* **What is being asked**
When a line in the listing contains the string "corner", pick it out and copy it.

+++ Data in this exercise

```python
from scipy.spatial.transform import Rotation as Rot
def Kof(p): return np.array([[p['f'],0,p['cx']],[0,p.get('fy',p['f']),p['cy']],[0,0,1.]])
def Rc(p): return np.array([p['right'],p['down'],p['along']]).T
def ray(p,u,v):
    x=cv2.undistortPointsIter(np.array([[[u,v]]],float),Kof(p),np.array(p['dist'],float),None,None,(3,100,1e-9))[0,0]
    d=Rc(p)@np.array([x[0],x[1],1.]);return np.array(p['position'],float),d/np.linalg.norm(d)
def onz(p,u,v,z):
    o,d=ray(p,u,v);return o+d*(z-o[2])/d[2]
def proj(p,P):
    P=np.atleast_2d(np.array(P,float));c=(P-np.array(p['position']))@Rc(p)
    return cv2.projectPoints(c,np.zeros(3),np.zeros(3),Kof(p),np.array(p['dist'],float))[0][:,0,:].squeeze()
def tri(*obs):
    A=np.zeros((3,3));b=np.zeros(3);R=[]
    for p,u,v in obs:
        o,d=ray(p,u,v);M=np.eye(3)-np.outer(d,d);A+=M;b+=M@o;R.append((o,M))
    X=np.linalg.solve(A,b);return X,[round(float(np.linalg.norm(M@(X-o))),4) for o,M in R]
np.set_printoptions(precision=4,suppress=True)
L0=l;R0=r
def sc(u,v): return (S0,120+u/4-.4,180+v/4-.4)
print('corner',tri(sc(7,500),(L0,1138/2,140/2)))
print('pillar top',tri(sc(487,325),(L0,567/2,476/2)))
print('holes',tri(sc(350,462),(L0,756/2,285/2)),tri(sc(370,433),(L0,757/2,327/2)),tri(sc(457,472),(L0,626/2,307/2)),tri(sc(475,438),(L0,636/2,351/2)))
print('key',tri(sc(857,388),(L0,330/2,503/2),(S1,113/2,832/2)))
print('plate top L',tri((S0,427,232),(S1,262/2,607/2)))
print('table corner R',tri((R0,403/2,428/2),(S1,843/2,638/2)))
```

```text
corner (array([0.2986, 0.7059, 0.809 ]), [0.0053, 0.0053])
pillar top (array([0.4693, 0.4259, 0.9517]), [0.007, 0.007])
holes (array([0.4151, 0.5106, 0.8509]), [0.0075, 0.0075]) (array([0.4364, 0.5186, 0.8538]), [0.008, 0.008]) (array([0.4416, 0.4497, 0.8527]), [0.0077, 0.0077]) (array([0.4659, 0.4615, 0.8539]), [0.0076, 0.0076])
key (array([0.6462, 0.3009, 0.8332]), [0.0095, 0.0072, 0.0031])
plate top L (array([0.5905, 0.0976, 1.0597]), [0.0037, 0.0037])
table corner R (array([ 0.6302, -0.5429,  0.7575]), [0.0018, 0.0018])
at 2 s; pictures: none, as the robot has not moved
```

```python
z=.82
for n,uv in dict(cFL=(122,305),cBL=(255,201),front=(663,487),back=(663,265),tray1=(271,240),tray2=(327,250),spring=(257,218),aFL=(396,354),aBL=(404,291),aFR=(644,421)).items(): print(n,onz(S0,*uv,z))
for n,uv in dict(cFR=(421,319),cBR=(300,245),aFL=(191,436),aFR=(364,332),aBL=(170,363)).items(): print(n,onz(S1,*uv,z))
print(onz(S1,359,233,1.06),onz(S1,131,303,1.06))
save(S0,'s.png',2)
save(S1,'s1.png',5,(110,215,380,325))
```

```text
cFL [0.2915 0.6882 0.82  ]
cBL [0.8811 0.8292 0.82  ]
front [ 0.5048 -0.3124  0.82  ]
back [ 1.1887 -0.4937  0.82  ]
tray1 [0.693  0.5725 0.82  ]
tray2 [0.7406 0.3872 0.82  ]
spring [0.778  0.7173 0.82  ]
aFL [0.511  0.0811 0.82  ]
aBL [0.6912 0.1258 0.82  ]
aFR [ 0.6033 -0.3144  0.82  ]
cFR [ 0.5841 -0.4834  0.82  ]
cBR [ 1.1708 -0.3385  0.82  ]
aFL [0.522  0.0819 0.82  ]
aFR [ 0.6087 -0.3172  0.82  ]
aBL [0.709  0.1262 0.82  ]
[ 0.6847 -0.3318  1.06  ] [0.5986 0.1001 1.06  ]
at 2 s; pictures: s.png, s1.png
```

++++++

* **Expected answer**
print('corner',tri(sc(7,500),(L0,1138/2,140/2)))
print('table corner R',tri((R0,403/2,428/2),(S1,843/2,638/2)))
corner (array([0.2986, 0.7059, 0.809 ]), [0.0053, 0.0053])
table corner R (array([ 0.6302, -0.5429,  0.7575]), [0.0018, 0.0018])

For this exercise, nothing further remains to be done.